Designing a landscape of covers
Bredeson compared farmers to architects designing an elaborate building. The same must happen in their barren fields.
Bredeson said farmers design rotations and cover crop regimens to improve and benefit their operation.
“We need to think about designing our agriculture system so these workers (insects) can maximize the benefits they can offer us.”
And, like an architect, the design must withstand the elements. A poorly designed system will leak, create soil erosion and lack water infiltration.
Eco-based farming
“Mother Nature has been doing this longer than we have and is pretty successful at it,” he said.
For most conventional operators with a monoculture growing in their fields, Mother Nature wants to heal the barren wounds.
“The first thing Mother Nature wants to do is put a Band-Aid on that,” he said. “That is where the weeds come in. By using interseeded cover crops, you will fill that gap.”
A cover crop between the rows prevents weeds from coming up, and this helps cut back on chemical use, he said. At the same time, farmers will see benefits from the different cover crops they select to fill the gaps.
Interseeding not only covers the bare soil but also lowers the wind velocity on the ground. It allows for greater water infiltration by slowing the velocity of the water and making it follow the root channels underground. Meanwhile, covers help absorb excess nutrients, increase organic matter and raise the carbon content of the soil.
Sweet smells
Just like humans, each plant has its own special makeup and different smell. It is how pests that eat corn know where to fly.

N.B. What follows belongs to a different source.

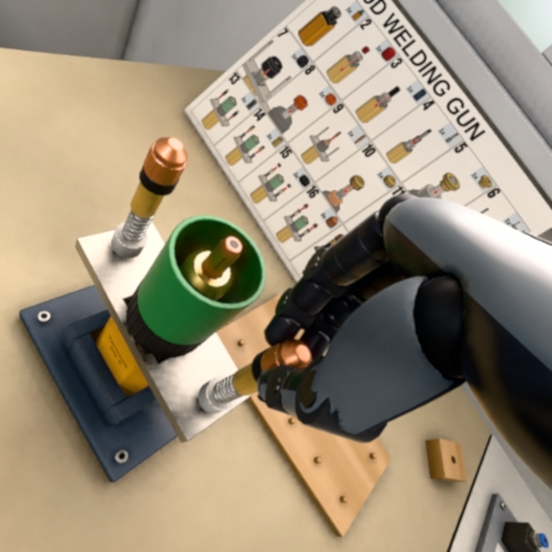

He noted the corn earworm has a reduced eye structure but incredible antennas that allow them to smell the chemical composition in corn.
With interseeded cover crops, that pest might land on something green, take a bite and realize it isn’t corn.

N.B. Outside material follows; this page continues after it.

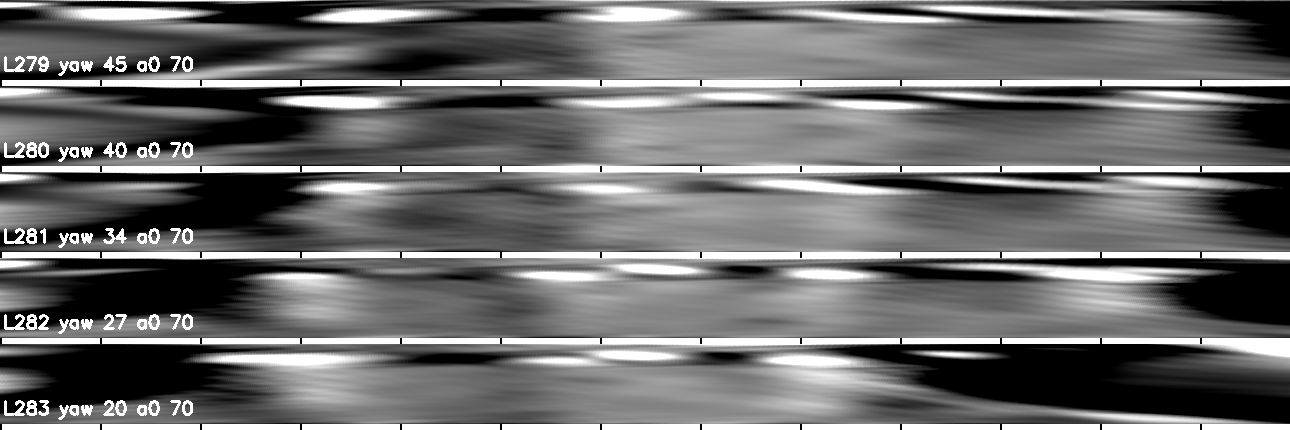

This leads to a concept called the flypaper effect.
“If we have designed a system supported by interseeded cover crops, then it might get gobbled up by beneficial insects,” he said, adding, “We have an army already established rather than reacting to a pest outbreak when it is too late.”
Simply having predators around, even if they don’t consume a pest, also reduces the performance of that pest that wants to feed on the corn plant.
“There are multiple ways to stack the deck against these corn pests,” he said.
Study shows benefits of covers
Last summer, Bredeson helped conduct a study with two volunteer farmers. Each farmer had two plots of corn they interseeded with cover crops and two plots with barren ground. They planted a seven-way mix that included flax, field peas, lentils and hairy vetch.
Bredeson and a team collected insects on the plants, crawling on the ground and also deep in the soil.
There were more beneficial insects in the cover crop plots than the plots with no cover.
“We had almost a thousand more animal arthropods per square meter in interseeded cover crop plots versus no cover crop plots,” he said. “In every two square centimeters of soil there was an animal milling around eating dead plant matter, hunting. It is amazing how much life there is after one season.”
He said yields didn’t decline much between the interseeded and conventional acres. One farmer saw similar yields in both plots. The other saw a slight decrease in his cover crop acreage.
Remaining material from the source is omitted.